Only 12% firms can prove AI marketing ROI, despite 90% raising investments: Report

A majority of organisations have increased investment in AI for marketing over the past two years, but only a small proportion can demonstrate measurable business outcomes from those investments, according to a new report by Comviva.
The report, titled ‘The AI Efficiency Divide: Measuring AI’s Real Value Beyond the Hype,’ examines how marketing leaders are adopting AI while facing growing pressure to demonstrate returns on investment.
According to the report, 90% of organisations increased their AI marketing investment over the past two years, but only 12% said they could prove those investments delivered results.
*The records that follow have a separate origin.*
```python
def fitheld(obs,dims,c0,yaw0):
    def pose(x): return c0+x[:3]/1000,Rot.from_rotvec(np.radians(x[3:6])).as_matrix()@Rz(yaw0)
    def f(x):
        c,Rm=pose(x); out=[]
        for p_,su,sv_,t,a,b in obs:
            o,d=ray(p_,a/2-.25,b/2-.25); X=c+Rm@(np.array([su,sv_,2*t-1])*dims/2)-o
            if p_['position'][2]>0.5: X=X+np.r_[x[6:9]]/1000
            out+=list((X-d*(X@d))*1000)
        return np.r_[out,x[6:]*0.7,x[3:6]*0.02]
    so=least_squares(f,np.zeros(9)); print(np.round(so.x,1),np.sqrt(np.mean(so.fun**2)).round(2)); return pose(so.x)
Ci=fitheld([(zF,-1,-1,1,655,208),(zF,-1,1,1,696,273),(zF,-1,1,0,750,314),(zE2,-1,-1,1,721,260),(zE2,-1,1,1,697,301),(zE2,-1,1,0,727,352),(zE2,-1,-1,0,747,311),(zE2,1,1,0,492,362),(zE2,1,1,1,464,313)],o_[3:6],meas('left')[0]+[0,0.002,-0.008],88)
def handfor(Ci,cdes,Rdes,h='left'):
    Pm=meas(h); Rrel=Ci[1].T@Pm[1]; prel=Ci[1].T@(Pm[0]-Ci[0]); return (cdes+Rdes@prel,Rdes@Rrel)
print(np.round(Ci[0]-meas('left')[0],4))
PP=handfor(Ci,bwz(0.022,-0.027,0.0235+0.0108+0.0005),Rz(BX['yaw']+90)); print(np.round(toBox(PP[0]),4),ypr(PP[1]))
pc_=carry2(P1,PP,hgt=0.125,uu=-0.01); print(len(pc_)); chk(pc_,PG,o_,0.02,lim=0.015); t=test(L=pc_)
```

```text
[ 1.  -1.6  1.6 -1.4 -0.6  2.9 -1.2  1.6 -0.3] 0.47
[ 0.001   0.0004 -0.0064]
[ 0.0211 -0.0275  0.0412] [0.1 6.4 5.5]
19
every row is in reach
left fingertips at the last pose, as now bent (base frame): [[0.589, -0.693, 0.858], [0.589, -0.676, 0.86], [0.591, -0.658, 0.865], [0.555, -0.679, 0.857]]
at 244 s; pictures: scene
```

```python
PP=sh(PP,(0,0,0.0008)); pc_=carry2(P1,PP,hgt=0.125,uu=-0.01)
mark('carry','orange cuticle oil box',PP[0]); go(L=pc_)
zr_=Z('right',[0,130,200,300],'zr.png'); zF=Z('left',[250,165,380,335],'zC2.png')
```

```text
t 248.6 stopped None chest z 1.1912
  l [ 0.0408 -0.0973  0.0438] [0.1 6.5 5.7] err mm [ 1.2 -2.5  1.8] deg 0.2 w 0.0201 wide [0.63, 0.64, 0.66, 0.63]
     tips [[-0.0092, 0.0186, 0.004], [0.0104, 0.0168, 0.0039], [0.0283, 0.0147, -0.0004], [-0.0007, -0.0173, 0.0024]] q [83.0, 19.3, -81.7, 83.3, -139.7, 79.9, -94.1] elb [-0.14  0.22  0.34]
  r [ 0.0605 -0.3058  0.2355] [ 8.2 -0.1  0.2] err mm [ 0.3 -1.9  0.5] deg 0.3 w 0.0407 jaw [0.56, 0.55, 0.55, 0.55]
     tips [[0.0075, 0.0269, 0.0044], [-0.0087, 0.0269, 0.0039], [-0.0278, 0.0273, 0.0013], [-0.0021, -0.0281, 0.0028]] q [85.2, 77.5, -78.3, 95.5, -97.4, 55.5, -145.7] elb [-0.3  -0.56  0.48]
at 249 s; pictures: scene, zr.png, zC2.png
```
The findings also point to gaps in measurement practices. Only 16% of marketing leaders said they were confident in defending AI investments with clear business evidence, while many organisations continue to rely on estimates rather than precise metrics.
The report found that 67% of organisations are unable to determine total AI costs, while 79% rely on estimates instead of exact measurement.
Disconnect between AI adoption and value measurement
A significant gap remains between AI deployment and value realisation.
According to the findings, 35% of organisations rely on rough estimates to measure AI performance, 32% track campaign activity without linking it to revenue outcomes, and 21% lack consistent measurement infrastructure.
At the same time, 86% of leadership teams are demanding stronger proof of return on investment, increasing pressure on marketing leaders to justify AI spending.
Cost tracking and attribution challenges
The report identified several barriers to measuring AI’s business impact.
Cost fragmentation emerged as the largest challenge, with 62% of organisations reporting difficulties because AI-related expenses are spread across cloud infrastructure, talent, data and external vendors.
In addition, 58% cited revenue attribution complexity, saying AI influences multiple customer touchpoints, making its contribution difficult to isolate. Another 55% reported a disconnect between customer experience improvements and revenue outcomes, while 50% highlighted governance and integration gaps.
Speaking on the report findings, Rajesh Chandiramani, Chief Executive Officer, Comviva, said, “AI is rapidly moving from experimentation to enterprise-wide adoption, and the industry is entering a phase where accountability and outcomes will define success. Organisations will increasingly focus on connecting AI investments directly to business metrics – whether it is revenue growth, customer lifetime value, or operational efficiency. The real opportunity lies in building the right measurement frameworks and data foundations that enable this shift. Those who can translate AI from a capability into a consistently measurable business driver will be best positioned to lead in the next phase of digital transformation.”
Areas showing better returns
Despite the challenges, the report identified several AI applications that are delivering measurable benefits.
Customer segmentation and targeting was cited by 57% of respondents as a leading use case, followed by campaign automation and optimisation at 43%.
Predictive personalisation and recommendations were highlighted by 41% of respondents, while pricing and offer optimisation was cited by 39%. Demand forecasting was identified by 36% as contributing to improved decision-making and revenue outcomes.
The organisations are beginning to identify areas where AI contributes to revenue growth.
Improvements in customer lifetime value were cited by 43% of respondents, acquisition efficiency by 40%, and conversion rates by 38%.
However, cost visibility remains incomplete. While 62% track software and API costs and 56% account for cloud infrastructure expenses, talent and integration costs are often underreported.
According to the report, this can result in total AI investments being underestimated by as much as 30-50%, potentially overstating return on investment and affecting decision-making.
Operational challenges limit scale
The report also found that many AI initiatives struggle to move beyond the pilot stage because of operational issues.
Around 54% of organisations reported difficulties defining and tracking deployment timelines, while 57% said they were unable to link customer experience improvements to measurable revenue outcomes. Another 58% cited challenges related to explainability and trust.
The findings suggest that organisations face challenges not only in deploying AI technologies but also in measuring and operationalising them effectively across business functions.